Attorney-at-Law, 3 (32), 2022, pp. 127-152

https://doi.org/10.4467/23921943RP.22.054.17137

The Resolution of the Polish Supreme Court of October 6, 2022 (case file no. III CZP 119/22) is of particular importance for legal practice. The Court indicated that the compensation due from the insurance company under the contract of third party liability insurance of motor vehicle owners for damages arising from the use of these vehicles covers only necessary and economically justified repair costs. In the Resolution of October 6, 2022 (case file no. III CZP 112/22), the Polish Supreme Court stated that the ruling issued in closed session is a ruling that does not exist if the signature has been placed only under the entire document including the operative part and the main reasons for the ruling (Art. 357 § 5 Civil Procedure Code).
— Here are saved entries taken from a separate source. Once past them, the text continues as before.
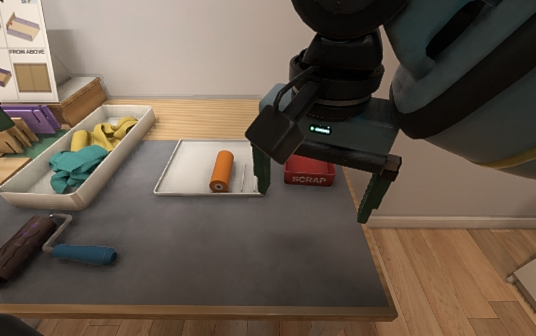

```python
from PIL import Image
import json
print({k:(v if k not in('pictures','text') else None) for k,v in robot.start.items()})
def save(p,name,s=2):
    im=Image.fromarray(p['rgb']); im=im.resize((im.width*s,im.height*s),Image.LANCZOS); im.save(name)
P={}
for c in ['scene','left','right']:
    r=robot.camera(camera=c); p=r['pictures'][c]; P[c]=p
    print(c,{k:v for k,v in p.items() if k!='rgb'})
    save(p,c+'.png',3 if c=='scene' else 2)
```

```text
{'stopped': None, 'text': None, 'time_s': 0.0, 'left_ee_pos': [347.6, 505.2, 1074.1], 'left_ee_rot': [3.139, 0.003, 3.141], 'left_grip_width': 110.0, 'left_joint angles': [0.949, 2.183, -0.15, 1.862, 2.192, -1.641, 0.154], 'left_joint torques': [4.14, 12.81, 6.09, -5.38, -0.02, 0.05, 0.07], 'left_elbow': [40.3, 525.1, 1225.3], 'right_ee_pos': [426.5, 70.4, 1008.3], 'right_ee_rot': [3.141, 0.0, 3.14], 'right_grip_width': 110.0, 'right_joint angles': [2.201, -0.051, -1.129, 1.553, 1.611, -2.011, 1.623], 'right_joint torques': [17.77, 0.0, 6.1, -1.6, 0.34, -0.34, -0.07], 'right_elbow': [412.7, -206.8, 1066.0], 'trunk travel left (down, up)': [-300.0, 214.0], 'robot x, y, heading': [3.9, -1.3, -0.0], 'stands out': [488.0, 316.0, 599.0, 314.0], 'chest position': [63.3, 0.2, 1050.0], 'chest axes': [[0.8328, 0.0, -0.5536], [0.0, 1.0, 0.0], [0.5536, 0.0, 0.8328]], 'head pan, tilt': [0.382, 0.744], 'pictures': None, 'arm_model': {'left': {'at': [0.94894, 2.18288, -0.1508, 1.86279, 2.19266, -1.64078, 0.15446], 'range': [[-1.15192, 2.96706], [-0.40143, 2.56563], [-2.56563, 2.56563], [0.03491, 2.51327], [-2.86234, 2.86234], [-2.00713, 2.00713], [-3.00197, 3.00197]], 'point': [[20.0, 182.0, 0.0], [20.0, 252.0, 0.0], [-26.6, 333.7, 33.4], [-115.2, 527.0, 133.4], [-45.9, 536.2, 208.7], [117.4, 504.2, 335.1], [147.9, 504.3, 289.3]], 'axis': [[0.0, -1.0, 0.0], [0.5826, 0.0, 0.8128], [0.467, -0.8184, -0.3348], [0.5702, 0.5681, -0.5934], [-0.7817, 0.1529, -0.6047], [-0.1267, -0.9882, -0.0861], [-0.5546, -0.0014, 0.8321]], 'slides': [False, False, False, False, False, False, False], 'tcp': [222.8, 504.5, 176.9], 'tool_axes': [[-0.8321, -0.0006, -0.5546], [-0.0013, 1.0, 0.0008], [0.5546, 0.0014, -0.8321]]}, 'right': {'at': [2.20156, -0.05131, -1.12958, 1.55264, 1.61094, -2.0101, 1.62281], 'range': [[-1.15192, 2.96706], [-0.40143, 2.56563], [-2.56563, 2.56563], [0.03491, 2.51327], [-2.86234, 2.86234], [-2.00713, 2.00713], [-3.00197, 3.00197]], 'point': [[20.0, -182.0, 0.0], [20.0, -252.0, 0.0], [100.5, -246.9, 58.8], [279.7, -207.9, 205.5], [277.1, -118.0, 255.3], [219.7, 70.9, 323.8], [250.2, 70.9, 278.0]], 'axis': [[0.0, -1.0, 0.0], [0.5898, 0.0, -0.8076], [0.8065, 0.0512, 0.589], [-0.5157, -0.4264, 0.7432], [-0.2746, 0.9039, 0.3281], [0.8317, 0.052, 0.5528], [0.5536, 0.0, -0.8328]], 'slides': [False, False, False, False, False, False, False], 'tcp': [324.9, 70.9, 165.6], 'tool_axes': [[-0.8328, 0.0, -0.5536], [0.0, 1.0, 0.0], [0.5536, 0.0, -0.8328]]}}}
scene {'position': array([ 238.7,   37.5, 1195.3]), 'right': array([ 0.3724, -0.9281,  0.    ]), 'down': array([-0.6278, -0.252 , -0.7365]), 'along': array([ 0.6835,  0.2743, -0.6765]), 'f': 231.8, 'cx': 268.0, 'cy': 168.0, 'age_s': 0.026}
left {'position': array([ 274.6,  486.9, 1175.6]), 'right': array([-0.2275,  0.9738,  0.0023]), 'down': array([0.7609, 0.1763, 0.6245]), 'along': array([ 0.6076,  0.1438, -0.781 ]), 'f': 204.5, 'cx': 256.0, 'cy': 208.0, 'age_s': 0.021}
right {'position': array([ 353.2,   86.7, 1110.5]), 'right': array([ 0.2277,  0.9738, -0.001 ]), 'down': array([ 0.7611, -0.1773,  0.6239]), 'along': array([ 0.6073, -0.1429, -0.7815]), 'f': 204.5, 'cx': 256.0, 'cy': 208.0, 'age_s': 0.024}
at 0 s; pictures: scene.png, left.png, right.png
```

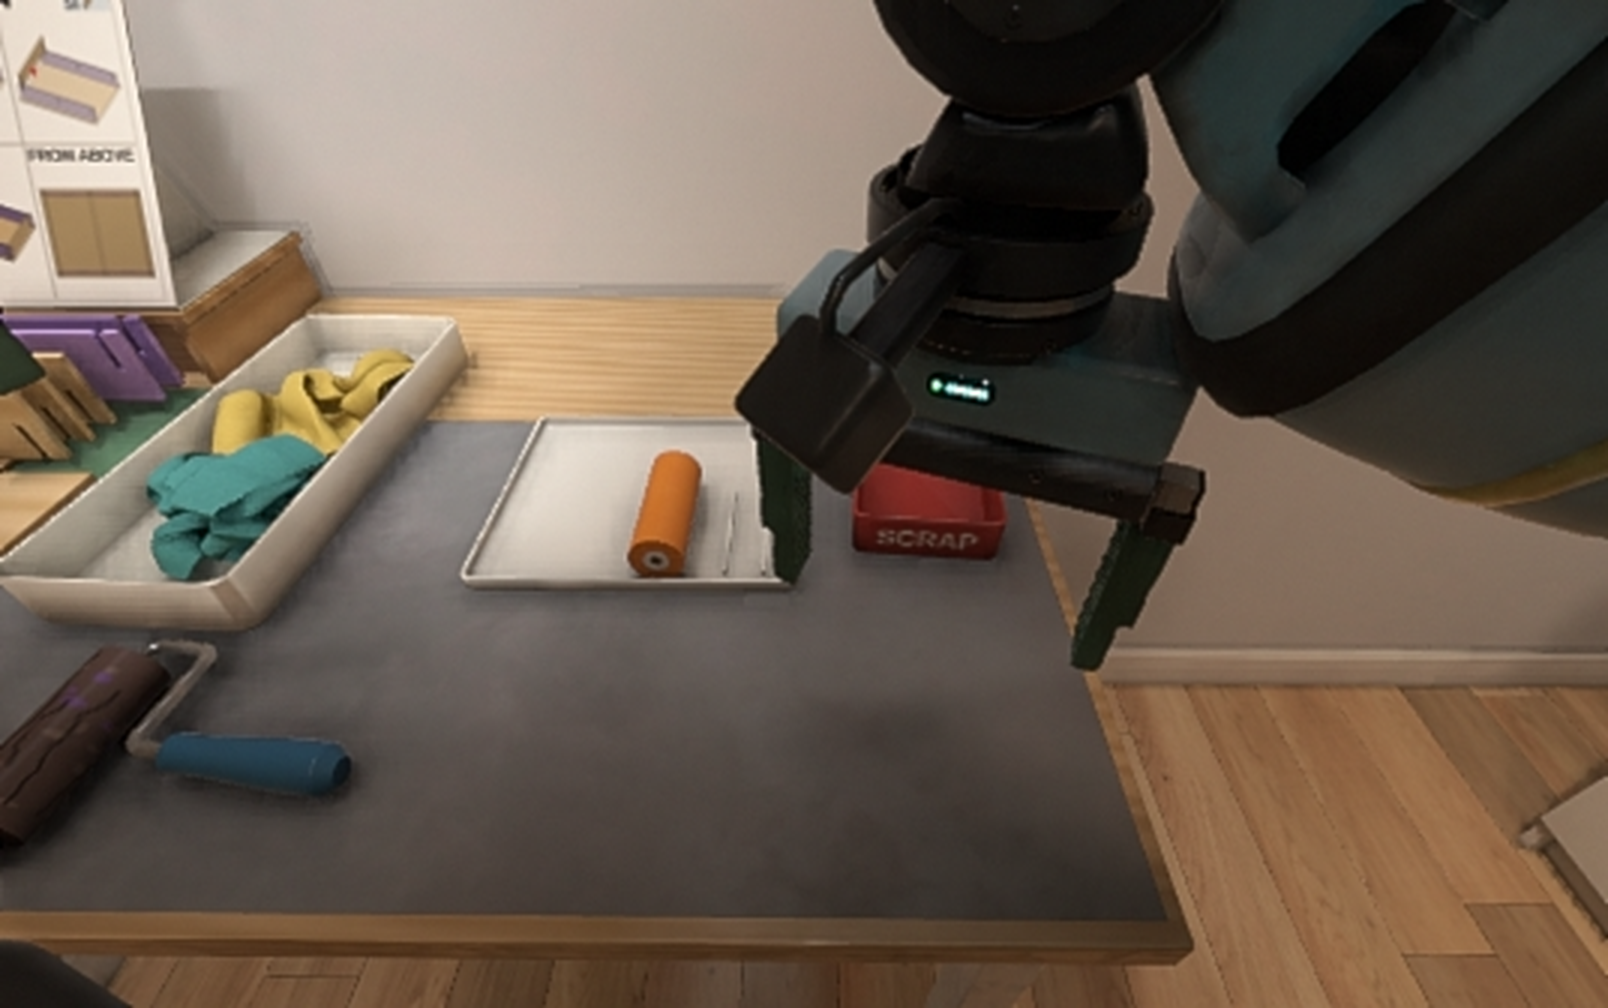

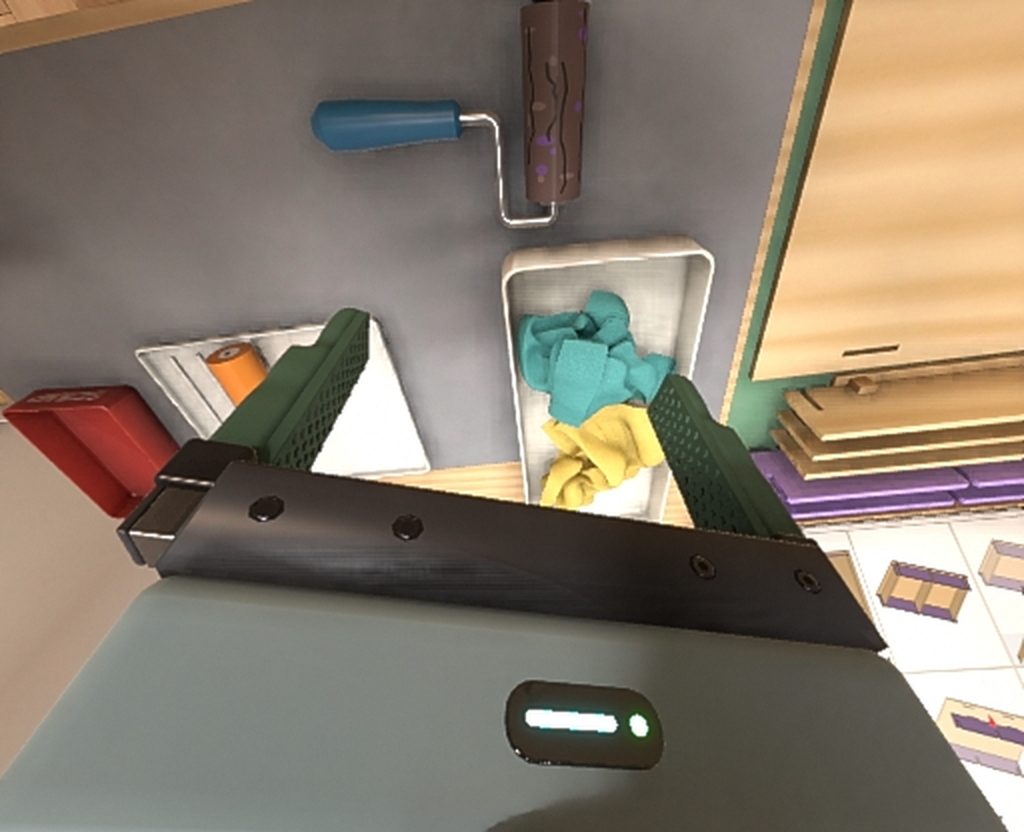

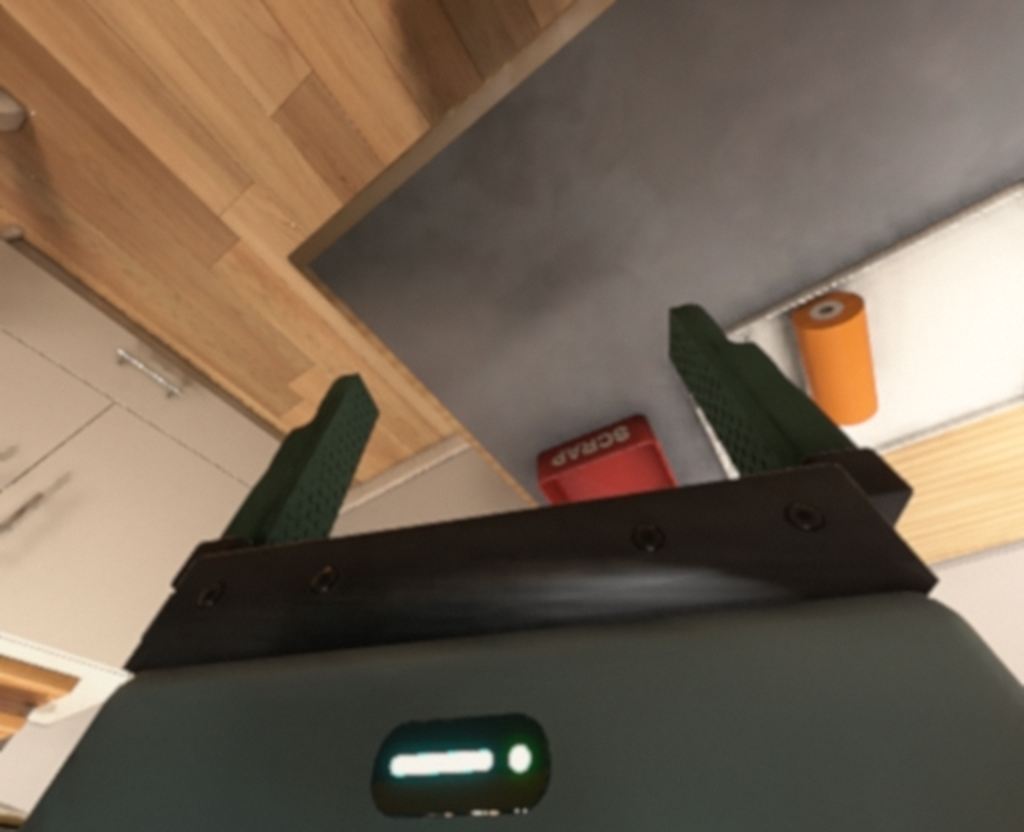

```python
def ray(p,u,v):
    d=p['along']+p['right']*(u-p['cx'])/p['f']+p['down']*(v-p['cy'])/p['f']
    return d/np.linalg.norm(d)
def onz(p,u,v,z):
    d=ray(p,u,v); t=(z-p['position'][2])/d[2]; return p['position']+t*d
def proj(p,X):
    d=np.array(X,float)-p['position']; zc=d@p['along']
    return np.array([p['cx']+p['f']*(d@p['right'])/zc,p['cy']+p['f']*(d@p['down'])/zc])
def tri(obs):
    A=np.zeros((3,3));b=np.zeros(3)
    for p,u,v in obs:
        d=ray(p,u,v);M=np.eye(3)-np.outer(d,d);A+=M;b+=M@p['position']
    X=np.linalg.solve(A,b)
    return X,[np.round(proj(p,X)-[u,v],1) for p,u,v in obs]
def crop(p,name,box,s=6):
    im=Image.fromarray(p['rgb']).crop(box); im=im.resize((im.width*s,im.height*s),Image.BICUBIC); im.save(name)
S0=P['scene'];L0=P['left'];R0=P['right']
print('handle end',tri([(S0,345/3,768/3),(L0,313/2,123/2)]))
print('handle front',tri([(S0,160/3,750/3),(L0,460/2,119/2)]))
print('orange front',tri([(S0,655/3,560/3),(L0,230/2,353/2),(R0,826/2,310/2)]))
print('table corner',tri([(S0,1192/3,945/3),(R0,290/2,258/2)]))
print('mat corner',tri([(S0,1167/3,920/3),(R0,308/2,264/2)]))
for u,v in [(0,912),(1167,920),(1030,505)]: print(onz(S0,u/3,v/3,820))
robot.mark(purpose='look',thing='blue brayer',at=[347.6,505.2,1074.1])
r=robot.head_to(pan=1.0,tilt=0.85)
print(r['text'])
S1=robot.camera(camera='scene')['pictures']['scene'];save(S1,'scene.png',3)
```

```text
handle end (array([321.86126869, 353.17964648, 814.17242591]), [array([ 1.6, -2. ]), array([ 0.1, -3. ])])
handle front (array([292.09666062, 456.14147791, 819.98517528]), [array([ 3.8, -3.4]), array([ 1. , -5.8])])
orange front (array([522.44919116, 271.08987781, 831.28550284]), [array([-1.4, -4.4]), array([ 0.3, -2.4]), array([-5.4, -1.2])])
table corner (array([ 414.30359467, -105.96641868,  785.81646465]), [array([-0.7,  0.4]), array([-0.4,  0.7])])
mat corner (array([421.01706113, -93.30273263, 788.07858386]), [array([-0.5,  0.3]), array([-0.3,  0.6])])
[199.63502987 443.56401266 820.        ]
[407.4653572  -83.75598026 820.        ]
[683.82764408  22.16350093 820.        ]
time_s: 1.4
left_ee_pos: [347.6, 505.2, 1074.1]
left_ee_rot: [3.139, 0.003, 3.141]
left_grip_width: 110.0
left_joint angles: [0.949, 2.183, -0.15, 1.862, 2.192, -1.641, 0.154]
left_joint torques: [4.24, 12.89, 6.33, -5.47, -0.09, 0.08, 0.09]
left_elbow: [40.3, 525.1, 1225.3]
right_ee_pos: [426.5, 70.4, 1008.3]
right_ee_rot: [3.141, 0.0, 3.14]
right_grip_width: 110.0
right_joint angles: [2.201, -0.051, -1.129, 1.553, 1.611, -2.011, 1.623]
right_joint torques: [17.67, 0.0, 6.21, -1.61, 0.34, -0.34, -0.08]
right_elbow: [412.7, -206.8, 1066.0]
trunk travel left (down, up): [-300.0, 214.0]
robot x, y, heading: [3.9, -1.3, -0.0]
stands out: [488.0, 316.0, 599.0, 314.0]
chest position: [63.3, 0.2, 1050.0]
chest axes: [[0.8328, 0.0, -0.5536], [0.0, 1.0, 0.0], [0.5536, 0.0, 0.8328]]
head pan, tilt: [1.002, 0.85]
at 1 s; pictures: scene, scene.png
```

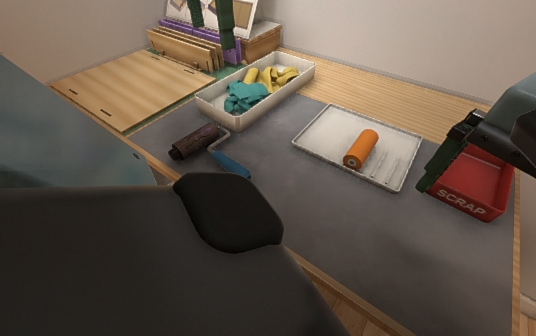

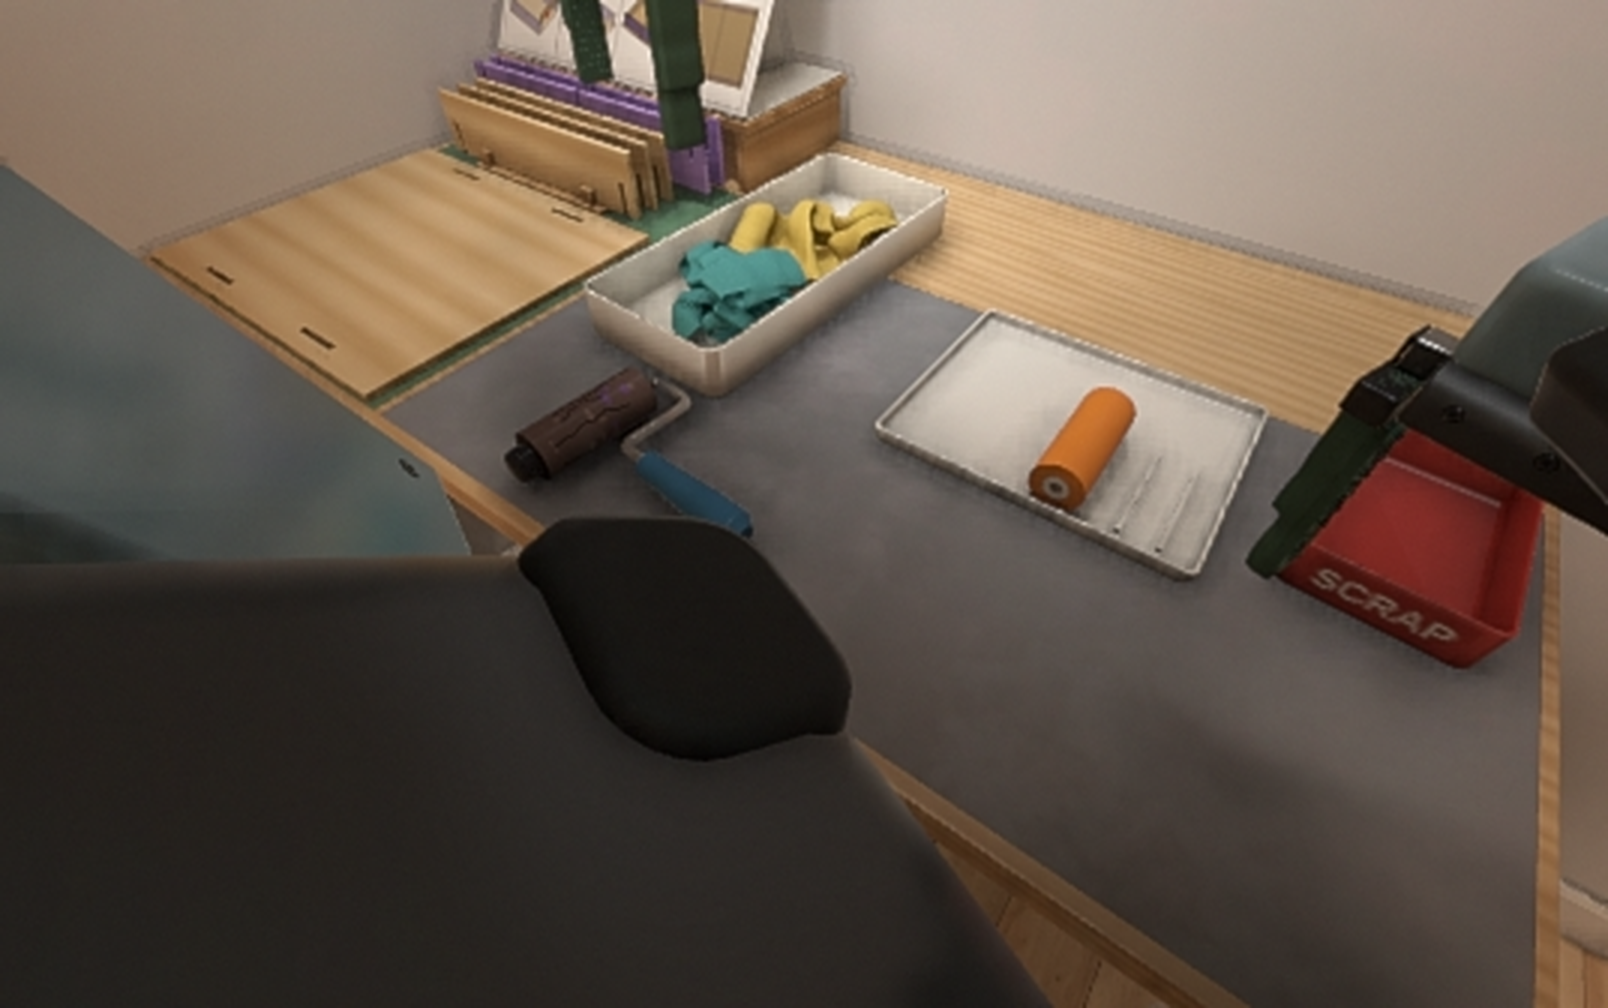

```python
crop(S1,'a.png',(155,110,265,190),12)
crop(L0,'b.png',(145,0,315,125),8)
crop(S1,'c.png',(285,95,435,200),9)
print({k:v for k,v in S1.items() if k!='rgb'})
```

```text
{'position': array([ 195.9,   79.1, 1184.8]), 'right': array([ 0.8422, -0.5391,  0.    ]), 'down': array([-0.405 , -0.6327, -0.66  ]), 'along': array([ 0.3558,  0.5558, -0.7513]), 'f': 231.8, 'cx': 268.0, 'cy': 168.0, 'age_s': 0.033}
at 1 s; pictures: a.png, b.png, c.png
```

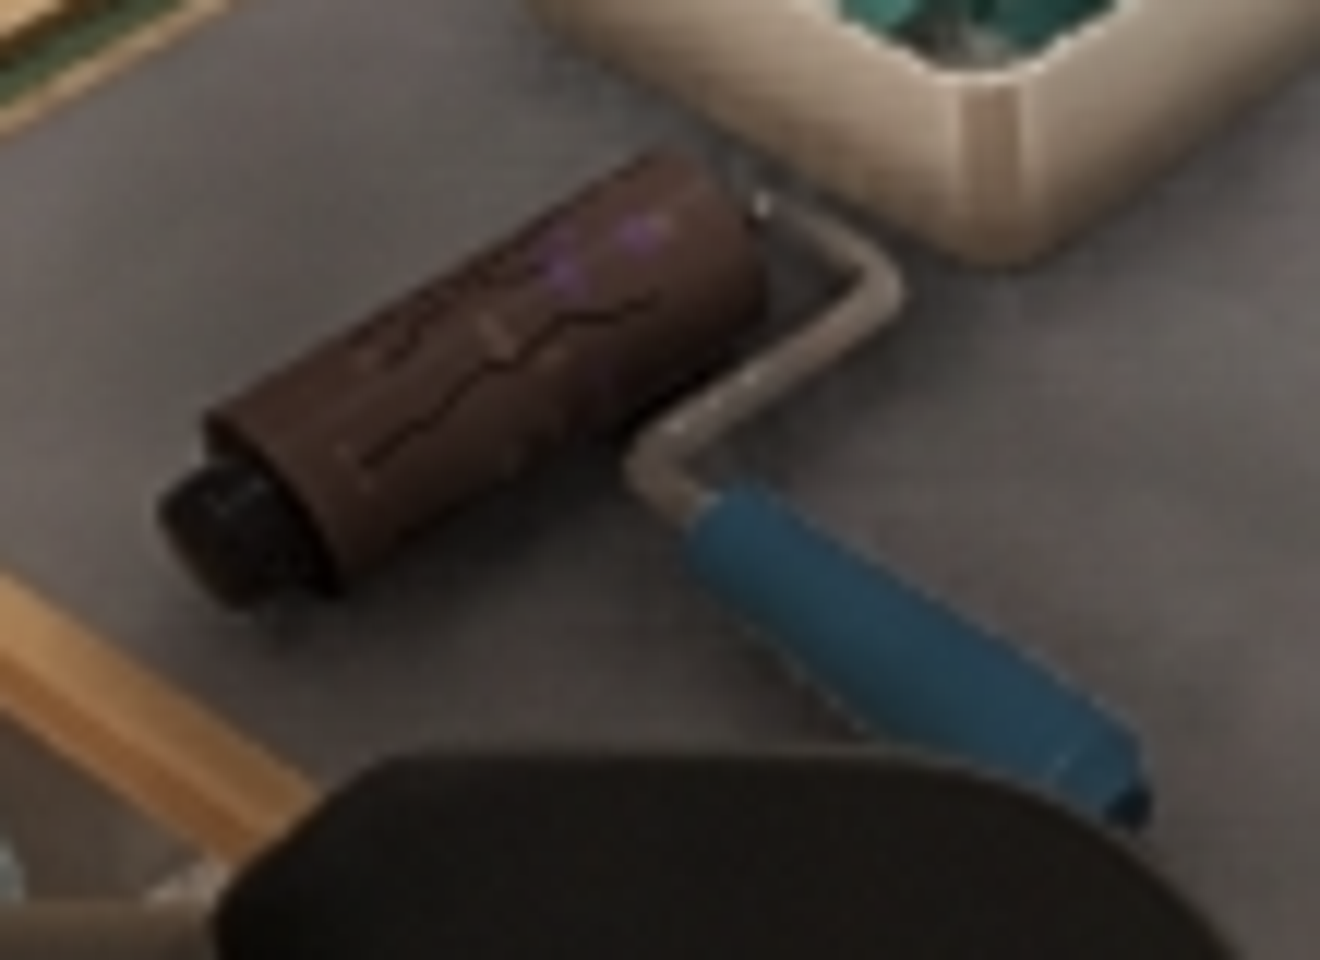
Moreover, in the Resolution of June 2, 2022 (case file no. I CSK 219/22), the Polish Supreme Court decided that the submission by parents on behalf of a minor child of a declaration of inheritance rejection is an activity that exceeds the scope of the ordinary management of the child’s property, and making it without the prior consent of the guardianship court entails the nullity of this type of declaration. In addition, the Polish Supreme Court, in the Resolution of May 31, 2022 (case file no. II CSKP 34/22), stated that bringing an action by a parent on behalf of a child for the protection of personal rights against the other parent of that child is an act of representation of the child.